Dr. Kramer thinks that CBD’s therapeutic potential is enormous, but there’s the legality issue, mainly due to insufficient clinical trials. “I’m hopeful that with more research and studies the legal barriers will fall,” she says, “and then we will be allowed to prescribe CBDs.”
(Although the American Holistic Veterinary Medical Association officially encourages research into the safety, dosing and uses of cannabis in animals, the American Veterinary Medical Association has not yet condoned the use of medical marijuana and related products with animals.)
What is CBD and how does it work?
CBD is short for cannabidiol, one of more than 60 nonpsychoactive compounds found in both hemp and cannabis (aka pot) plants. It creates beneficial physical changes to the body’s endocannabinoid system—known to affect bodily processes such as digestion, mood, and sleep.
Endocannabinoids are the chemical messengers that tell your body to get these processes moving and when to stop; they help maintain optimal balance in the body, also known as homeostasis. When the body does not produce enough endocannabinoids or cannot regulate them properly, you are more susceptible to illnesses. CBD is known to have anti-anxiety, anticonvulsive, anti-nausea, anti-inflammatory, and antitumor properties.
In British Columbia CBD is available in pet stores and every corner dispensary, and the rest of Canada is catching up. Starting October 17, 2018, Canadians will legally be able to use recreational marijuana, but it may take longer for Canadian pets to get their paws on cannabis derived treatments. Good news is that Health Canada recently approved a clinical trial to research the use of cannabidiol (CBD) to treat animal anxiety.
In the U.S., if you are in a hemp-legal state, you can order online. CBD aficionados, regardless of which state or province they live in, seem largely unconcerned with legal repercussions as punishment for procurement has thus far proven unlikely.

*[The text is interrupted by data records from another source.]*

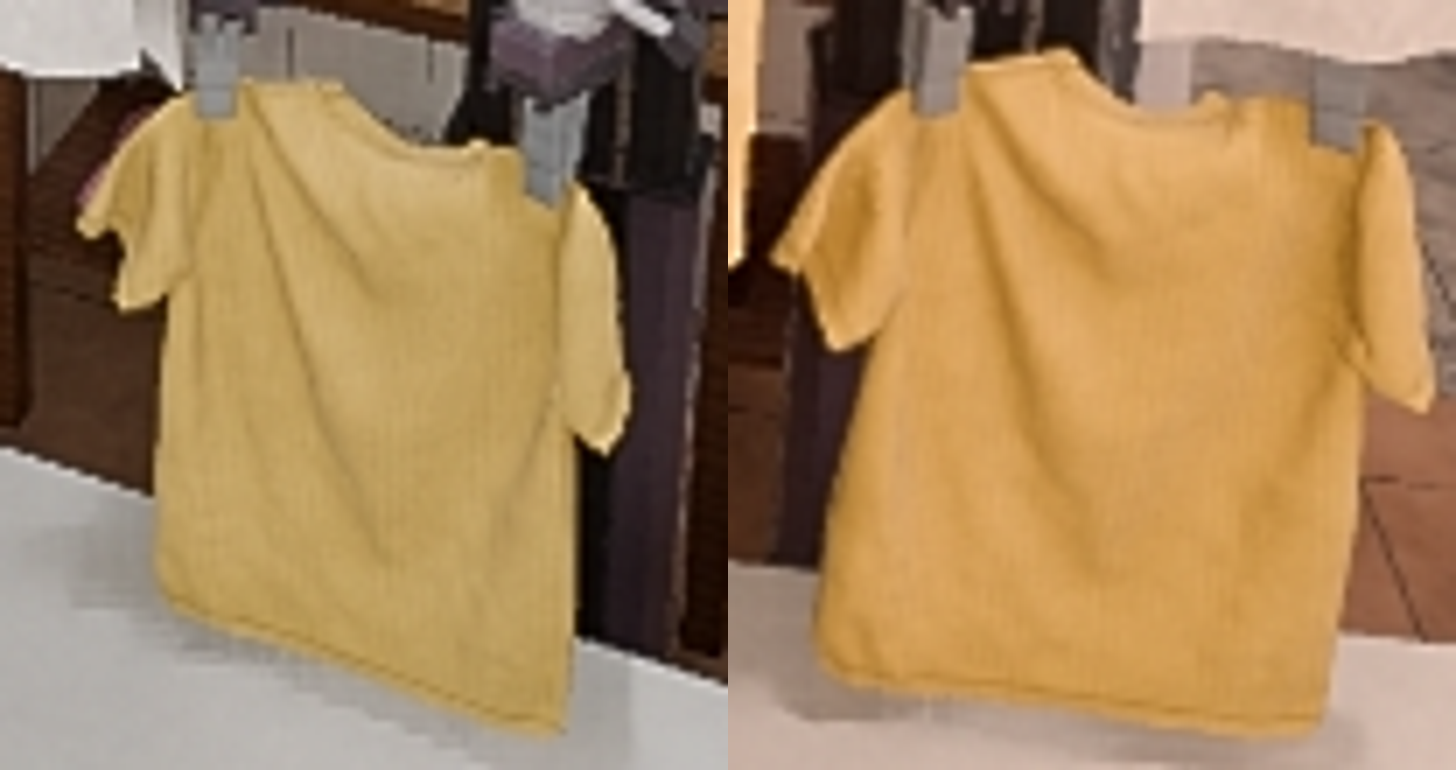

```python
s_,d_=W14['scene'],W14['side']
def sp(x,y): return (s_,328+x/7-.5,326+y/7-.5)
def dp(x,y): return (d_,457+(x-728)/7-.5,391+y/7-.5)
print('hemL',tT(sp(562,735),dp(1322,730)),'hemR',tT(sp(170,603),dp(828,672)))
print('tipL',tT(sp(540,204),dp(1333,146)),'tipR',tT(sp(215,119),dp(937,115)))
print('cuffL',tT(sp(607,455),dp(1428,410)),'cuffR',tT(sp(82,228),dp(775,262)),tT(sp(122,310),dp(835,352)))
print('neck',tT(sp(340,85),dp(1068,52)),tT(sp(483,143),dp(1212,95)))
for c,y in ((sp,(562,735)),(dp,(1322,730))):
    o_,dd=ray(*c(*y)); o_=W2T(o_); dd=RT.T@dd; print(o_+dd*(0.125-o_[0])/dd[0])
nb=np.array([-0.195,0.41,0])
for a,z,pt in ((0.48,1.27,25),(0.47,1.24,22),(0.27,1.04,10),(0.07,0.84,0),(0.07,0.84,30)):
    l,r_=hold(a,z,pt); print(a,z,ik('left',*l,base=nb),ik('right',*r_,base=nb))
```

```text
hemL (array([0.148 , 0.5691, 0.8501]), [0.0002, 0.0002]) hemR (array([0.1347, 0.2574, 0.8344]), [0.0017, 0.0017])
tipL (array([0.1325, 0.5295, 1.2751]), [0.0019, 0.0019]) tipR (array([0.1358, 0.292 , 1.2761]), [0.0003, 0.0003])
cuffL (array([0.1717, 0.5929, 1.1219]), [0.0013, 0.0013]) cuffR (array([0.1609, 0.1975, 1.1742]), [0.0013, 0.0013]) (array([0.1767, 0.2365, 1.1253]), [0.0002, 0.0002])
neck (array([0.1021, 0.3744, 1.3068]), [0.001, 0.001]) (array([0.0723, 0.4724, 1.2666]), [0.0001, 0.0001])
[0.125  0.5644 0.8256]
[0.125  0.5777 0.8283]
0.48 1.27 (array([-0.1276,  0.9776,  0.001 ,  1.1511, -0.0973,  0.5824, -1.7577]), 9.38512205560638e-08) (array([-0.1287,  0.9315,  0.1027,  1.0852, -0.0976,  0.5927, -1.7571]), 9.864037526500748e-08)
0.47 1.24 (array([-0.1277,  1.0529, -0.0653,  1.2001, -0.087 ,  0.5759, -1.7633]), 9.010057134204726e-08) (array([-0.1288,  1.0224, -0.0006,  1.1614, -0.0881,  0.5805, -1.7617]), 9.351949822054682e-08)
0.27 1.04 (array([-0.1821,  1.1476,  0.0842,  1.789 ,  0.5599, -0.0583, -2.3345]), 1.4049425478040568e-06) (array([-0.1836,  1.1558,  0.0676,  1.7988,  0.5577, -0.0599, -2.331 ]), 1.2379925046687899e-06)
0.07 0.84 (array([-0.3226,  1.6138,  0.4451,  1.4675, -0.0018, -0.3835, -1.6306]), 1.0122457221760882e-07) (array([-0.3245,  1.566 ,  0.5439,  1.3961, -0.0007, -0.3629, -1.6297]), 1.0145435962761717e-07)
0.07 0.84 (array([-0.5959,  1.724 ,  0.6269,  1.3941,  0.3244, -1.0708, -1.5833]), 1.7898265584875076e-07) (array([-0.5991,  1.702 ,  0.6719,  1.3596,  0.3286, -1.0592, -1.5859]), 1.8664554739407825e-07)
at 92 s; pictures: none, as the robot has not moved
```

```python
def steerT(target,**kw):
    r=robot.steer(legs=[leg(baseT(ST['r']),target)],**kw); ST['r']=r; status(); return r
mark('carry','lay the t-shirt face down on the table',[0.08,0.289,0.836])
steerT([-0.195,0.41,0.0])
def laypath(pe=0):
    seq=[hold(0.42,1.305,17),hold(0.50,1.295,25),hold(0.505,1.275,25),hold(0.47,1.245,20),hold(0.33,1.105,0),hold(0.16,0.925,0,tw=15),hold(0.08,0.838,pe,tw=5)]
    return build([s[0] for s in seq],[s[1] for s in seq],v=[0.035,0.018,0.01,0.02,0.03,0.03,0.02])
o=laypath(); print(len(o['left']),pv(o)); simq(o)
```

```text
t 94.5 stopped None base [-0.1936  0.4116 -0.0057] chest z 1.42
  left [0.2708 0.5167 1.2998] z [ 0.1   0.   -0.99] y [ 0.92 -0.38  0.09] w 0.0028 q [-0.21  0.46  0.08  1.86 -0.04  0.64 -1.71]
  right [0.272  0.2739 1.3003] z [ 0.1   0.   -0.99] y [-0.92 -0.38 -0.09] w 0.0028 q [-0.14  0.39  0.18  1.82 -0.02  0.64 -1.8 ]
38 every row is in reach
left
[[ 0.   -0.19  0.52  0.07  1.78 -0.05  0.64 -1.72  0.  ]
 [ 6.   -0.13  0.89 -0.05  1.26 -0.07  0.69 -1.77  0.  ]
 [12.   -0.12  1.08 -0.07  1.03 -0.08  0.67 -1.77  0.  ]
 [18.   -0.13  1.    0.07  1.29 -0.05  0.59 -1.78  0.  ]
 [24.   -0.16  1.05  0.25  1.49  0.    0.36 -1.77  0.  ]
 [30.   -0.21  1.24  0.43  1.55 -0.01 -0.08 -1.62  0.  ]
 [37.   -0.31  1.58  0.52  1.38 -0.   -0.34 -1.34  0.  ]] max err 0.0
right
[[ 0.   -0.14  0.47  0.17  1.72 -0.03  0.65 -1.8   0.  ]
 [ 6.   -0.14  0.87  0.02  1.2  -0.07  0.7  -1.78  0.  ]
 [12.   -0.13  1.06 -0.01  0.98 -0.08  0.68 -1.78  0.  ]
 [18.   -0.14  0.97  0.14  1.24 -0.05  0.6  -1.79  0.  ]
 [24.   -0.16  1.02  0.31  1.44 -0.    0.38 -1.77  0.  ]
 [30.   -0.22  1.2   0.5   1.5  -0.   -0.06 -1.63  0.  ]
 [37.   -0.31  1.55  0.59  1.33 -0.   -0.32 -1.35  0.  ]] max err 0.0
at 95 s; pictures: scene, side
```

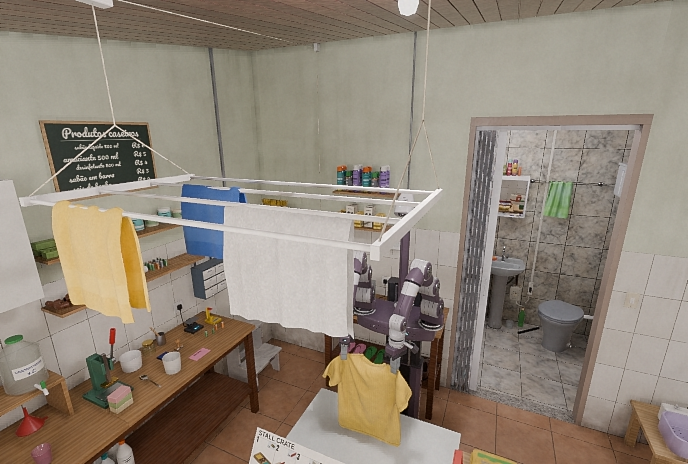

To give you some idea of pet cannabis consumption in the US, sales of cannabis products marketed for pets at medical and adult-use cannabis dispensaries in 2017 totaled nearly $7 million in California, Colorado, Oregon and Washington, according to BDS Analytics. In Colorado, sales of pet products grew almost 50 percent in 2017.
For her part, Susan Bolotin says CBD has been a godsend. “It won’t make Nikki better but it’s my job to make him as comfy and happy as possible and I rely on CBD to help me do that.”